Calling the 7-10 ratio a stabilizing influence that has helped to maintain a military balance, Mr. Sarbanes defended his advocacy of Greek interests by saying, "I'm the first Greek-American ever elected to the Senate. The community, I think, takes pride in that. I've always cherished my heritage and the values that my parents gave to me that flowed out of that heritage, which is very much at the center of what American democracy is about, as a matter of fact."
He is a fiercely partisan Democrat. An analysis of Senate voting records last year by Congressional Quarterly found that only one other senator supported President Clinton as often as Mr. Sarbanes did -- Senator Mitchell, whose job is pushing the president's program. (Mr. Clinton returned the compliment recently by mentioning Mr. Sarbanes as a possible Supreme Court nominee.)
During the Bush administration, Mr. Sarbanes was the Senate's most outspoken critic of ambassadors who were appointed solely because they were big contributors to the Republican Party. But with a Democrat in office, he has muted his criticism. He has voted against only one Clinton appointee, M. Larry Lawrence, a wealthy Californian and major Democratic donor who was named ambassador to Switzerland.
Only on rare occasions has Mr. Sarbanes had a leading role in controversial matters. As a member of the House Judiciary Committee in 1974, he wrote one of the key articles of impeachment against President Richard M. Nixon. As a relatively new senator, he led the Senate fight for approval of the Panama Canal treaties in 1978.
Mr. Sarbanes may get another high-visibility role, one that he might well prefer to avoid during an election season, as the Senate moves toward hearings on the Whitewater affair by the Banking Committee.
It is as chairman of that committee next year, say his supporters, that Mr. Sarbanes will finally have an opportunity to shine. One of the Senate's most powerful committees, the Banking, Housing and Urban Affairs panel plays a pivotal role in the financial services and securities industries, as well as in public housing and mass transit.

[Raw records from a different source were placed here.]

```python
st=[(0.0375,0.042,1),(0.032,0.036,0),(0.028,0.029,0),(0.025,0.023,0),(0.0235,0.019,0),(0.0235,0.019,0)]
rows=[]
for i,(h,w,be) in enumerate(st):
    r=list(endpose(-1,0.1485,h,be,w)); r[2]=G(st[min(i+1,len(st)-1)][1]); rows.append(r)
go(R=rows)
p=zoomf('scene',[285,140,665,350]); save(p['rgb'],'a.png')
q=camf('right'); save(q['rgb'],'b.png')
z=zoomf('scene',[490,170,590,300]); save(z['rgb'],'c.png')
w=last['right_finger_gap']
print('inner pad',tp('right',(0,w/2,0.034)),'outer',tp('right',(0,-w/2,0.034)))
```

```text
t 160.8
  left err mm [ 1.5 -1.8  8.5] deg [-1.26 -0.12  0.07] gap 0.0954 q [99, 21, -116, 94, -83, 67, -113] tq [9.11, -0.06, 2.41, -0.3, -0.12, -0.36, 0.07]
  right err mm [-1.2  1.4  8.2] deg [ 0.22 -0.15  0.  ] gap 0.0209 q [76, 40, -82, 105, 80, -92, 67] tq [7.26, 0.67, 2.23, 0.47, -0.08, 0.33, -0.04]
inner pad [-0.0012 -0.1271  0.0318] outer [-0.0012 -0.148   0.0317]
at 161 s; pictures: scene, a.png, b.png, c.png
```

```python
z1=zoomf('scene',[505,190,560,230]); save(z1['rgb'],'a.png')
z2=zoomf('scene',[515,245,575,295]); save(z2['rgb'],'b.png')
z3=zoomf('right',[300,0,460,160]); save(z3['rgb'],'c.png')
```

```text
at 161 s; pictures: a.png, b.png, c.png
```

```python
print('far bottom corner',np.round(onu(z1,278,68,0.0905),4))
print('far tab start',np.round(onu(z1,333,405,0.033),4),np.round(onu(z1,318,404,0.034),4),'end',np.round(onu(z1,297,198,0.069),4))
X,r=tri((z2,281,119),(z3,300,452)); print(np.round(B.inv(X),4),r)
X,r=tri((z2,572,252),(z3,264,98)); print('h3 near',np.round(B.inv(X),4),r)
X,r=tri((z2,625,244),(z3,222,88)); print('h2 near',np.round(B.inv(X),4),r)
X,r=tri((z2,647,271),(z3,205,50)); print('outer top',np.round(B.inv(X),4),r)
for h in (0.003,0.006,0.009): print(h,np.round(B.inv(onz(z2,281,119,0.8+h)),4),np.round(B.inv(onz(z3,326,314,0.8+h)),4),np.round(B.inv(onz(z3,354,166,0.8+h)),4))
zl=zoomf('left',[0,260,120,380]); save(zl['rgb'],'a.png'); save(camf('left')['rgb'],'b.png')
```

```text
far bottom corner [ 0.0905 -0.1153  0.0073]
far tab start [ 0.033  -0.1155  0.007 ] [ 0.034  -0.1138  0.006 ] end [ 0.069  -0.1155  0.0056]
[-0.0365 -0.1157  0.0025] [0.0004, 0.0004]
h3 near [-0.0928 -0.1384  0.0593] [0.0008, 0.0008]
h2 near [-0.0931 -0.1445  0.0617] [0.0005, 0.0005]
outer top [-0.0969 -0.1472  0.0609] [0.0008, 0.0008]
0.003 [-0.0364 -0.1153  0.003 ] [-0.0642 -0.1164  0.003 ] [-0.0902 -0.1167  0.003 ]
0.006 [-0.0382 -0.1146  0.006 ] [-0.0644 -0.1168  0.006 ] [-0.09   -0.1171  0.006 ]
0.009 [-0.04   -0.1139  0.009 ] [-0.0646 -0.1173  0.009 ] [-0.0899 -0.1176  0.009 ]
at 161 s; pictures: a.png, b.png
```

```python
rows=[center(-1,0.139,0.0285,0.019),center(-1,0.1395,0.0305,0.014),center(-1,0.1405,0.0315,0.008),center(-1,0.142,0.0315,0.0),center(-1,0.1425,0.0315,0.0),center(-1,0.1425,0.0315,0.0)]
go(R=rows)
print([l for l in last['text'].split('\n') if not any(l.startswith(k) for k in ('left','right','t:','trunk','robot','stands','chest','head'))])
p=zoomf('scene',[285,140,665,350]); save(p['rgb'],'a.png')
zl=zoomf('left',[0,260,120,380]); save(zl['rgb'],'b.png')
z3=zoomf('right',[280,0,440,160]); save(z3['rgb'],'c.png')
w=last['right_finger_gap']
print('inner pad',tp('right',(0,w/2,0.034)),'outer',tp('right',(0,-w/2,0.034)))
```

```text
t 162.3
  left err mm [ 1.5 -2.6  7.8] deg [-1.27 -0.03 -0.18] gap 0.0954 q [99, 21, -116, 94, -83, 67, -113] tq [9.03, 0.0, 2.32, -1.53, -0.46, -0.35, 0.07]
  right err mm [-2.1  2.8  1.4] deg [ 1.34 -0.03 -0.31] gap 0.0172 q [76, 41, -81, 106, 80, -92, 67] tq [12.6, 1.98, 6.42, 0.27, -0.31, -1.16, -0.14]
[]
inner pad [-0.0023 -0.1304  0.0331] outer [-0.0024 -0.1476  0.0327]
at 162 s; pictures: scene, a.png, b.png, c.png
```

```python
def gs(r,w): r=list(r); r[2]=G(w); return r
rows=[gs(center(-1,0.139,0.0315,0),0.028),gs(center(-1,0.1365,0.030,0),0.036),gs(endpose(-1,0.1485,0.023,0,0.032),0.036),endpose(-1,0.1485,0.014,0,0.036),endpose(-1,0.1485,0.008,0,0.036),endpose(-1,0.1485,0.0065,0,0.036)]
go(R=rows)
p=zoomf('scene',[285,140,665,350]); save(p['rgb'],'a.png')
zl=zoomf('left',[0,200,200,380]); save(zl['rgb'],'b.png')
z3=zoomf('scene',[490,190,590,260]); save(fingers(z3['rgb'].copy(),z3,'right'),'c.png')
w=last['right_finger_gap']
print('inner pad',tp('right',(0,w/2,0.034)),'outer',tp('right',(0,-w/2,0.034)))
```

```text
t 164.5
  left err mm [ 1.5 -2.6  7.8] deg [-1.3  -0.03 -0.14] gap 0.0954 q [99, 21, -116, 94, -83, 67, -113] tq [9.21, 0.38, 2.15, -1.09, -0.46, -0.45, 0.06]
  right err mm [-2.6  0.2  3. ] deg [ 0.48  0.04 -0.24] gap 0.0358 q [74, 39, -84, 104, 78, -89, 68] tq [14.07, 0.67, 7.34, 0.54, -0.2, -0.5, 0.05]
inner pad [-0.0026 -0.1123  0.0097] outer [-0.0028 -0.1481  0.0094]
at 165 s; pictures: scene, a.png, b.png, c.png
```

But he has never been a key player on the committee, having exhibited little interest in domestic banking issues, according to lobbyists and consultants who closely follow the committee. He has preferred to concentrate on housing issues (he heads the housing subcommittee), international monetary questions and the structure of the Federal Reserve. His most visible role has been as a frequent, partisan critic of the Fed for raising interest rates.
"He is something of a cipher," said Karen D. Shaw, a Washington banking consultant, of Mr. Sarbanes' role on the Banking Committee.
Says one lobbyist, who asked not to be named, "His public reputation is consistent with his 'inside' reputation. Insiders think of him as very cautious. They don't think he's a guy other senators look to for a leadership role. He's not a swing vote on any issue."
On-the-record assessments are kinder. Ed Yingling, director of government relations for the American Bankers Association, says Sarbanes' seniority frequently puts him on conference committees where the final form of legislation is shaped. "In conference, he's very active, he's very knowledgeable and he's the strongest debater when they go around the table." But he could not recall any cases "on the banking side" where Mr. Sarbanes turned an issue around or shaped the outcome.
If Mr. Sarbanes has an agenda for the committee under his stewardship, he refuses to say what it is, and some Sarbanes watchers believe he might serve in the job for only two years.
They note that he prefers his work on the Foreign Relations Committee and that, given the choice, would like to assume the chairmanship of that committee if Sen. Claiborne Pell, 75, the current Foreign Relations chairman, decides to retire in 1996.